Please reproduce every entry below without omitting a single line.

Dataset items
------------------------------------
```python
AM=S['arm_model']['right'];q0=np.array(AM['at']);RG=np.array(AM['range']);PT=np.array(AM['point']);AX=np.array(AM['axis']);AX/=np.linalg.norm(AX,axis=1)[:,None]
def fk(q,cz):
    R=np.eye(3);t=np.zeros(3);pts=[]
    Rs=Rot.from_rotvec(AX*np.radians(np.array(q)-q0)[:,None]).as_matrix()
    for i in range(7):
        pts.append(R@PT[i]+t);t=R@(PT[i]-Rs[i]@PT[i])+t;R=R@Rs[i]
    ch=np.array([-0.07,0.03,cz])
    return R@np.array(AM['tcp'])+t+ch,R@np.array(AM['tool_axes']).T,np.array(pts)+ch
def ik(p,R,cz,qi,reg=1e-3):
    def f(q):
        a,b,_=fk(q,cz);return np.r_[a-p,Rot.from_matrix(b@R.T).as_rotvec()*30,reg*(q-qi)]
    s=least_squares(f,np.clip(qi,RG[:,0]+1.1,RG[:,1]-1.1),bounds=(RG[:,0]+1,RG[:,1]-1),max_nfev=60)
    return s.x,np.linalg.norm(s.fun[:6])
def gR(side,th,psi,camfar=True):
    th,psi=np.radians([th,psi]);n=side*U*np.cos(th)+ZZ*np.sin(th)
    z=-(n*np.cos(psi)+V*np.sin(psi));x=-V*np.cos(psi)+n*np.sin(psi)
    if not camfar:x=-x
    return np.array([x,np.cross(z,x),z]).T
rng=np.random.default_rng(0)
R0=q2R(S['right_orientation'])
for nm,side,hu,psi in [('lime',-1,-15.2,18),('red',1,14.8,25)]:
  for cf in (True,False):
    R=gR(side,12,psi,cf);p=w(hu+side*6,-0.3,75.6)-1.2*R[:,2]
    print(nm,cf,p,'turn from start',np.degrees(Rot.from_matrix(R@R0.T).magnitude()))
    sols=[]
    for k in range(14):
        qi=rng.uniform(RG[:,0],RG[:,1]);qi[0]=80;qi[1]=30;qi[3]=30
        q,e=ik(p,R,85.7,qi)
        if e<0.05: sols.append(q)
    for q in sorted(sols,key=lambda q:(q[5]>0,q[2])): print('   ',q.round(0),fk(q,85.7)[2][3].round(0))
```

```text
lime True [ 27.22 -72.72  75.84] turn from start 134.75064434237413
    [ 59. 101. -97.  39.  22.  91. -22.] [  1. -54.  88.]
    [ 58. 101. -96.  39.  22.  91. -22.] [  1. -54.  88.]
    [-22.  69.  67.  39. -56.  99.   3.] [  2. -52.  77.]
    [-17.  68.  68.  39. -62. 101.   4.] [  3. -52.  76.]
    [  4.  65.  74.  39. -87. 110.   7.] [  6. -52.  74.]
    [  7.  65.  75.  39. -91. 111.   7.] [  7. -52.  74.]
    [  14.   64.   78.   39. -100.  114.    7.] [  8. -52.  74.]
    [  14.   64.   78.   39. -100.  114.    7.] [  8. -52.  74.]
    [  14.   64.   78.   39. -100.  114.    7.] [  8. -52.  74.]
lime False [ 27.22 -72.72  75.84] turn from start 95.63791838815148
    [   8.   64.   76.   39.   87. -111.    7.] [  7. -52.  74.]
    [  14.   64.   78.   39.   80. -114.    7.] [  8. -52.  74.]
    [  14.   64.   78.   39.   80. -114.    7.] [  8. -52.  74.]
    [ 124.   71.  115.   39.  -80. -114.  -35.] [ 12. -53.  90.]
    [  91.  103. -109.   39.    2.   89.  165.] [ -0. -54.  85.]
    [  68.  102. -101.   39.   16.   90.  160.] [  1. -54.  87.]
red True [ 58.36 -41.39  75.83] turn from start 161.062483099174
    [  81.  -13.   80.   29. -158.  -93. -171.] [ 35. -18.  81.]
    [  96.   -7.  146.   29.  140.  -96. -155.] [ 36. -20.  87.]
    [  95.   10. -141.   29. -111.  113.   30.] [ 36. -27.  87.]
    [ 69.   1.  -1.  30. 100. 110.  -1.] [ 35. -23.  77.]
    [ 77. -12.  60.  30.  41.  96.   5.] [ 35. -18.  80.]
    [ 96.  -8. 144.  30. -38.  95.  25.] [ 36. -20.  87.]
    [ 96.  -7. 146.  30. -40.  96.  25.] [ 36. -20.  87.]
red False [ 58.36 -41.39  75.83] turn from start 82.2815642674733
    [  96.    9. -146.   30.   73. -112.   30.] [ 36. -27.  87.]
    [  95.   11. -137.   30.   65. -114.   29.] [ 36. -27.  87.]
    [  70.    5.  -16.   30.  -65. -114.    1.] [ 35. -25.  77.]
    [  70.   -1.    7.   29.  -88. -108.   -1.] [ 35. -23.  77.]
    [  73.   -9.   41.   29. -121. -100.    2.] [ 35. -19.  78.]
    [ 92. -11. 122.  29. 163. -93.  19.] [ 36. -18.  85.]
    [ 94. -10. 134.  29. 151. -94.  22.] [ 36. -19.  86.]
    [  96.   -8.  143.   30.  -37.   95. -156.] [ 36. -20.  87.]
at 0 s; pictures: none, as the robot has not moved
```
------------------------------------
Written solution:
```python
AM=S['arm_model']['right'];q0=np.array(AM['at']);RG=np.array(AM['range']);PT=np.array(AM['point']);AX=np.array(AM['axis']);AX/=np.linalg.norm(AX,axis=1)[:,None]
def fk(q,cz):
    R=np.eye(3);t=np.zeros(3);pts=[]
    Rs=Rot.from_rotvec(AX*np.radians(np.array(q)-q0)[:,None]).as_matrix()
    for i in range(7):
        pts.append(R@PT[i]+t);t=R@(PT[i]-Rs[i]@PT[i])+t;R=R@Rs[i]
    ch=np.array([-0.07,0.03,cz])
    return R@np.array(AM['tcp'])+t+ch,R@np.array(AM['tool_axes']).T,np.array(pts)+ch
def ik(p,R,cz,qi,reg=1e-3):
    def f(q):
        a,b,_=fk(q,cz);return np.r_[a-p,Rot.from_matrix(b@R.T).as_rotvec()*30,reg*(q-qi)]
    s=least_squares(f,np.clip(qi,RG[:,0]+1.1,RG[:,1]-1.1),bounds=(RG[:,0]+1,RG[:,1]-1),max_nfev=60)
    return s.x,np.linalg.norm(s.fun[:6])
def gR(side,th,psi,camfar=True):
    th,psi=np.radians([th,psi]);n=side*U*np.cos(th)+ZZ*np.sin(th)
    z=-(n*np.cos(psi)+V*np.sin(psi));x=-V*np.cos(psi)+n*np.sin(psi)
    if not camfar:x=-x
    return np.array([x,np.cross(z,x),z]).T
rng=np.random.default_rng(0)
R0=q2R(S['right_orientation'])
for nm,side,hu,psi in [('lime',-1,-15.2,18),('red',1,14.8,25)]:
  for cf in (True,False):
    R=gR(side,12,psi,cf);p=w(hu+side*6,-0.3,75.6)-1.2*R[:,2]
    print(nm,cf,p,'turn from start',np.degrees(Rot.from_matrix(R@R0.T).magnitude()))
    sols=[]
    for k in range(14):
        qi=rng.uniform(RG[:,0],RG[:,1]);qi[0]=80;qi[1]=30;qi[3]=30
        q,e=ik(p,R,85.7,qi)
        if e<0.05: sols.append(q)
    for q in sorted(sols,key=lambda q:(q[5]>0,q[2])): print('   ',q.round(0),fk(q,85.7)[2][3].round(0))
```

```text
lime True [ 27.22 -72.72  75.84] turn from start 134.75064434237413
    [ 59. 101. -97.  39.  22.  91. -22.] [  1. -54.  88.]
    [ 58. 101. -96.  39.  22.  91. -22.] [  1. -54.  88.]
    [-22.  69.  67.  39. -56.  99.   3.] [  2. -52.  77.]
    [-17.  68.  68.  39. -62. 101.   4.] [  3. -52.  76.]
    [  4.  65.  74.  39. -87. 110.   7.] [  6. -52.  74.]
    [  7.  65.  75.  39. -91. 111.   7.] [  7. -52.  74.]
    [  14.   64.   78.   39. -100.  114.    7.] [  8. -52.  74.]
    [  14.   64.   78.   39. -100.  114.    7.] [  8. -52.  74.]
    [  14.   64.   78.   39. -100.  114.    7.] [  8. -52.  74.]
lime False [ 27.22 -72.72  75.84] turn from start 95.63791838815148
    [   8.   64.   76.   39.   87. -111.    7.] [  7. -52.  74.]
    [  14.   64.   78.   39.   80. -114.    7.] [  8. -52.  74.]
    [  14.   64.   78.   39.   80. -114.    7.] [  8. -52.  74.]
    [ 124.   71.  115.   39.  -80. -114.  -35.] [ 12. -53.  90.]
    [  91.  103. -109.   39.    2.   89.  165.] [ -0. -54.  85.]
    [  68.  102. -101.   39.   16.   90.  160.] [  1. -54.  87.]
red True [ 58.36 -41.39  75.83] turn from start 161.062483099174
    [  81.  -13.   80.   29. -158.  -93. -171.] [ 35. -18.  81.]
    [  96.   -7.  146.   29.  140.  -96. -155.] [ 36. -20.  87.]
    [  95.   10. -141.   29. -111.  113.   30.] [ 36. -27.  87.]
    [ 69.   1.  -1.  30. 100. 110.  -1.] [ 35. -23.  77.]
    [ 77. -12.  60.  30.  41.  96.   5.] [ 35. -18.  80.]
    [ 96.  -8. 144.  30. -38.  95.  25.] [ 36. -20.  87.]
    [ 96.  -7. 146.  30. -40.  96.  25.] [ 36. -20.  87.]
red False [ 58.36 -41.39  75.83] turn from start 82.2815642674733
    [  96.    9. -146.   30.   73. -112.   30.] [ 36. -27.  87.]
    [  95.   11. -137.   30.   65. -114.   29.] [ 36. -27.  87.]
    [  70.    5.  -16.   30.  -65. -114.    1.] [ 35. -25.  77.]
    [  70.   -1.    7.   29.  -88. -108.   -1.] [ 35. -23.  77.]
    [  73.   -9.   41.   29. -121. -100.    2.] [ 35. -19.  78.]
    [ 92. -11. 122.  29. 163. -93.  19.] [ 36. -18.  85.]
    [ 94. -10. 134.  29. 151. -94.  22.] [ 36. -19.  86.]
    [  96.   -8.  143.   30.  -37.   95. -156.] [ 36. -20.  87.]
at 0 s; pictures: none, as the robot has not moved
```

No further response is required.